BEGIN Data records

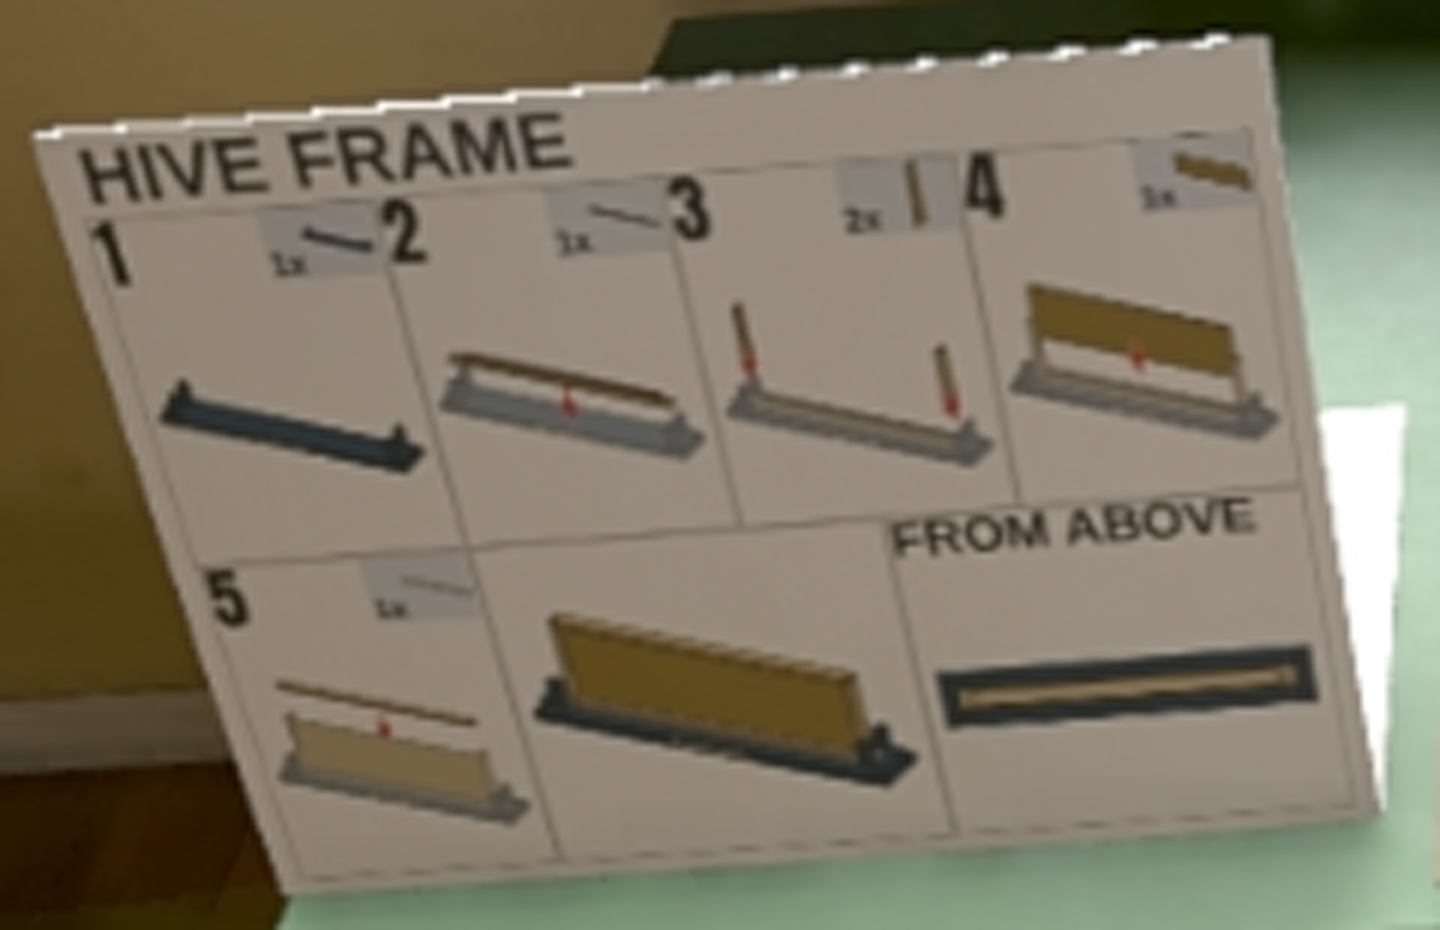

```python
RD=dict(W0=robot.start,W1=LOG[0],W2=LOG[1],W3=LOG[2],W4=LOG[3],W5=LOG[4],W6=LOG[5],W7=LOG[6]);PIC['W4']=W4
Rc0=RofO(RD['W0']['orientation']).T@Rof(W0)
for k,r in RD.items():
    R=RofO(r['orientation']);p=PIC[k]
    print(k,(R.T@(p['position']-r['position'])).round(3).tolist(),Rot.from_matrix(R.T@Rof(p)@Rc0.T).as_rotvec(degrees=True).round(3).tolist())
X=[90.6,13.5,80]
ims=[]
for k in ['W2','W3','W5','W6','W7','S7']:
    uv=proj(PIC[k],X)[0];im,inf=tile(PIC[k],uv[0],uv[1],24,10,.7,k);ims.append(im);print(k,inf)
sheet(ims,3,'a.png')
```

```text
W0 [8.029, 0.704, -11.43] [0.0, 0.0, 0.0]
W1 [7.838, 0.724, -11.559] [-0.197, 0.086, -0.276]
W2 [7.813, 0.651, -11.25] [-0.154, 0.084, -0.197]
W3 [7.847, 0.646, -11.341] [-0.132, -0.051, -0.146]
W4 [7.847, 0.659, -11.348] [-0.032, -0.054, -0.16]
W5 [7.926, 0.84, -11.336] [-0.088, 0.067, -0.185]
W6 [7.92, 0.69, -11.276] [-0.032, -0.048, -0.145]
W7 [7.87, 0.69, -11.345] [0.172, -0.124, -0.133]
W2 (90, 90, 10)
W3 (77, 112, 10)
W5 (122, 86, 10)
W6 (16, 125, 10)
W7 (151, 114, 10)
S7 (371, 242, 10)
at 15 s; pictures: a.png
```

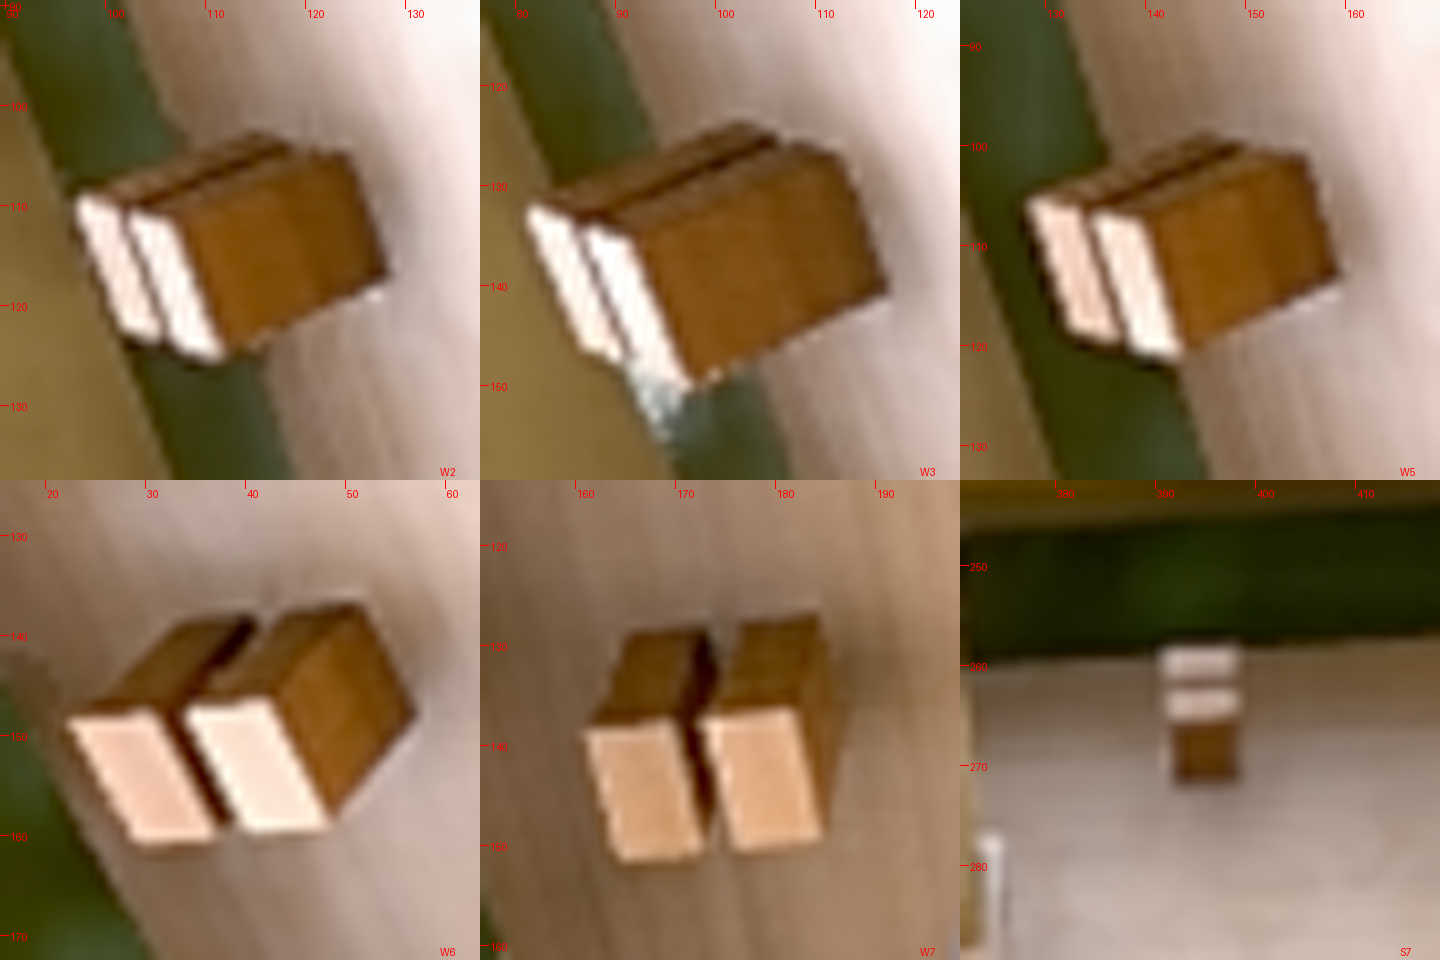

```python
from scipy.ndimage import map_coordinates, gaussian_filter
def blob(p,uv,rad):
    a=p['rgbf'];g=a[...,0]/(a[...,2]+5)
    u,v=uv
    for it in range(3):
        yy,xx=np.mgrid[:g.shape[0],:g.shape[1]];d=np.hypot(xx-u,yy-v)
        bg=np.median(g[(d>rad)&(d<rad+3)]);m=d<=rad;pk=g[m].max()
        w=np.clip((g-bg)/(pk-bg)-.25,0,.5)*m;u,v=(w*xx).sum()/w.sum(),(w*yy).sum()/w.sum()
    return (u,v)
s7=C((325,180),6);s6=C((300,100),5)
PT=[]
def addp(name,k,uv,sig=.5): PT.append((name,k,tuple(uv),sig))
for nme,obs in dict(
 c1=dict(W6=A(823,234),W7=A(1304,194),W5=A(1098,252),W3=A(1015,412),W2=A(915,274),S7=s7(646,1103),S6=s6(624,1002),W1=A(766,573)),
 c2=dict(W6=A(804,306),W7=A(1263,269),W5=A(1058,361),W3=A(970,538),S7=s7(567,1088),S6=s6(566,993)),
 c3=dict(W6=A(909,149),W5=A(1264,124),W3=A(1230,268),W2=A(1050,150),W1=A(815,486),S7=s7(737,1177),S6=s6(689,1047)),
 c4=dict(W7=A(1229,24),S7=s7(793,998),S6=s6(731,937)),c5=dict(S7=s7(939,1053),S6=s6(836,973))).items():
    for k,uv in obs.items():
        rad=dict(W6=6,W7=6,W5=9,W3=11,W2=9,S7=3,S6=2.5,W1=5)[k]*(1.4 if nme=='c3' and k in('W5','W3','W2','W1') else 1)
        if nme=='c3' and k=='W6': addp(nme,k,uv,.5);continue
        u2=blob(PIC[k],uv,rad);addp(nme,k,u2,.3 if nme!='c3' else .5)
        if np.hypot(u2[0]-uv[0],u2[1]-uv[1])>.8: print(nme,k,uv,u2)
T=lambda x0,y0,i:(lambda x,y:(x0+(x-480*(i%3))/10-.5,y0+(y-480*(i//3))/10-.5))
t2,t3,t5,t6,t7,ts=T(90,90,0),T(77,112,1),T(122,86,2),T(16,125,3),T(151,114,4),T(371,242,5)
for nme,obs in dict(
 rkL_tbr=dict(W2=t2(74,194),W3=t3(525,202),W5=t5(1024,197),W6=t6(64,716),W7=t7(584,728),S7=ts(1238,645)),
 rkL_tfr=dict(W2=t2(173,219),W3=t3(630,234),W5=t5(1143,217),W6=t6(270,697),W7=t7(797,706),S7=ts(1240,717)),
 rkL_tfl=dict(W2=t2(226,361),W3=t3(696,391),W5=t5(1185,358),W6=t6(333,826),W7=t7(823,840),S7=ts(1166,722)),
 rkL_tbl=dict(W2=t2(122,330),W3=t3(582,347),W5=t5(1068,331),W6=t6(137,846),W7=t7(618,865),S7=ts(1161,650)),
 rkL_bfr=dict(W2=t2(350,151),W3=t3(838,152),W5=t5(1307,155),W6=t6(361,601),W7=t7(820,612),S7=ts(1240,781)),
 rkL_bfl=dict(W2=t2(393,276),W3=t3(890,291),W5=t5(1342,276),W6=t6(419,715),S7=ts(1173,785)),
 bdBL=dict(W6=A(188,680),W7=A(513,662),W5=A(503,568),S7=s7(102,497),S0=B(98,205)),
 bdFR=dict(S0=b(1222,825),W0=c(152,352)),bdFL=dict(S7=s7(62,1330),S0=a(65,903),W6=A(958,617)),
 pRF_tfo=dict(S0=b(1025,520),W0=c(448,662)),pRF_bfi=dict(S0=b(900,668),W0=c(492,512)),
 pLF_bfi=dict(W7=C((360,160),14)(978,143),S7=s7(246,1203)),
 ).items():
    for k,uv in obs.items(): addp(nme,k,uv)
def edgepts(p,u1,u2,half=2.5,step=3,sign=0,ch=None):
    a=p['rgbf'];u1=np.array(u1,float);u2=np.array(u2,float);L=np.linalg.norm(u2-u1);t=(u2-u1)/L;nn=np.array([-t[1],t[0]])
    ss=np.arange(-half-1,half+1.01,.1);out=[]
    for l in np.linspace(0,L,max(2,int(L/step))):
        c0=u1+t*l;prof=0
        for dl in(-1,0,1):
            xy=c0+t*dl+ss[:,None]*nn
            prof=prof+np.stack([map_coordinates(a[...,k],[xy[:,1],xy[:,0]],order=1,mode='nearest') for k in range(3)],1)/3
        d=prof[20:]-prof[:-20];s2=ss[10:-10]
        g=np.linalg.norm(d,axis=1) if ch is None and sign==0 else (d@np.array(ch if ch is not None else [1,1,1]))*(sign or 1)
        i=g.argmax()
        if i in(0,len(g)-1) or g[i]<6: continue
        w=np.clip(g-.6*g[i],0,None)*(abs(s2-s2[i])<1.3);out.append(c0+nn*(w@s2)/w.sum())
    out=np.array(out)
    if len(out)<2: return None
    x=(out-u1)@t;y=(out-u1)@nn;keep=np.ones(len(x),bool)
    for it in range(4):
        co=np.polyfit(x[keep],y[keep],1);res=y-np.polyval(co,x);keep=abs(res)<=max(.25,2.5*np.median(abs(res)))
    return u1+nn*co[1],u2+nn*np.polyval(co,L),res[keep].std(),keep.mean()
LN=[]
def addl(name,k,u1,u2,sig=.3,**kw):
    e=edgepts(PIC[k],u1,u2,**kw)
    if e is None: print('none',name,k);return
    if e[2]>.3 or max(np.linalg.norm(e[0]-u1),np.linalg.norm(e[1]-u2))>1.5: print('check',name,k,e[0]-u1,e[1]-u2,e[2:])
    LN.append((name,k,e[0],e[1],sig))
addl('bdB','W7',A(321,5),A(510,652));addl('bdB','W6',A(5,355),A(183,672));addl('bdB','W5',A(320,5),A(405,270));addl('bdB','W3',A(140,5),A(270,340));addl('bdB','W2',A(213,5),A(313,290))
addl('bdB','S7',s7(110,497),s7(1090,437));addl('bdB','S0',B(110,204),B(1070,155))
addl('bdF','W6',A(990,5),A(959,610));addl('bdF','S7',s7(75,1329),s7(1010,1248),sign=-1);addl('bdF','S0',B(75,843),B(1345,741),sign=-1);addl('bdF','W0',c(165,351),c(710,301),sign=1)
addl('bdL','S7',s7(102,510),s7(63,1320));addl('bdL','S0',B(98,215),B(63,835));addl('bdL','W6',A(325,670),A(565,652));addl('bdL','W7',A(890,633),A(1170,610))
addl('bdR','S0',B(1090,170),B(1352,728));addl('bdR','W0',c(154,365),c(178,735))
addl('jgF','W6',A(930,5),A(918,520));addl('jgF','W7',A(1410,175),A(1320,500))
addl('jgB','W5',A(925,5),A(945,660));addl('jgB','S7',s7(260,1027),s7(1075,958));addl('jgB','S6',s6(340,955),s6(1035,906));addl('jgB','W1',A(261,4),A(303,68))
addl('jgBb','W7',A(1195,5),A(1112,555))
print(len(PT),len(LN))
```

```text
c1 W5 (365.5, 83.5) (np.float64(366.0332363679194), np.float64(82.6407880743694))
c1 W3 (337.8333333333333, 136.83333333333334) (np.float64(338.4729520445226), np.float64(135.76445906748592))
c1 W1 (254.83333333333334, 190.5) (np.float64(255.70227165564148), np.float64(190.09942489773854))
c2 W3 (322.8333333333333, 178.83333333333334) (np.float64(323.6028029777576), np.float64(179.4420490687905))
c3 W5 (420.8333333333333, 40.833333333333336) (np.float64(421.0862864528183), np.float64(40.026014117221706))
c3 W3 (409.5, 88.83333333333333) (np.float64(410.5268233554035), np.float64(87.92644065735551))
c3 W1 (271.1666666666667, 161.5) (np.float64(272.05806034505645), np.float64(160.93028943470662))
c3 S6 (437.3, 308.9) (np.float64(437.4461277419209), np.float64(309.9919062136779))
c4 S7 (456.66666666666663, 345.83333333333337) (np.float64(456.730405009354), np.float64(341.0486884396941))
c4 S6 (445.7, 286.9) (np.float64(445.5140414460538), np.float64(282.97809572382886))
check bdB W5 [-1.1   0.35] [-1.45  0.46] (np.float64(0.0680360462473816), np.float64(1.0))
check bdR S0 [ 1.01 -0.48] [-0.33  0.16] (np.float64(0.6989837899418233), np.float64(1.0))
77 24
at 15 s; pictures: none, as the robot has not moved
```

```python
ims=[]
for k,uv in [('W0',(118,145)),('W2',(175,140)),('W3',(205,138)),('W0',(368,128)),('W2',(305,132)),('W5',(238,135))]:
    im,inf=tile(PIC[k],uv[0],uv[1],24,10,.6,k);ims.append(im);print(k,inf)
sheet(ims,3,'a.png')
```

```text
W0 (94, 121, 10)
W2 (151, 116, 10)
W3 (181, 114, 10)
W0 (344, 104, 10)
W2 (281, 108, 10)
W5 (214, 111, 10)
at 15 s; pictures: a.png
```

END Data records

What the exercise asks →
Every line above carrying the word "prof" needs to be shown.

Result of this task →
        c0=u1+t*l;prof=0
            prof=prof+np.stack([map_coordinates(a[...,k],[xy[:,1],xy[:,0]],order=1,mode='nearest') for k in range(3)],1)/3
        d=prof[20:]-prof[:-20];s2=ss[10:-10]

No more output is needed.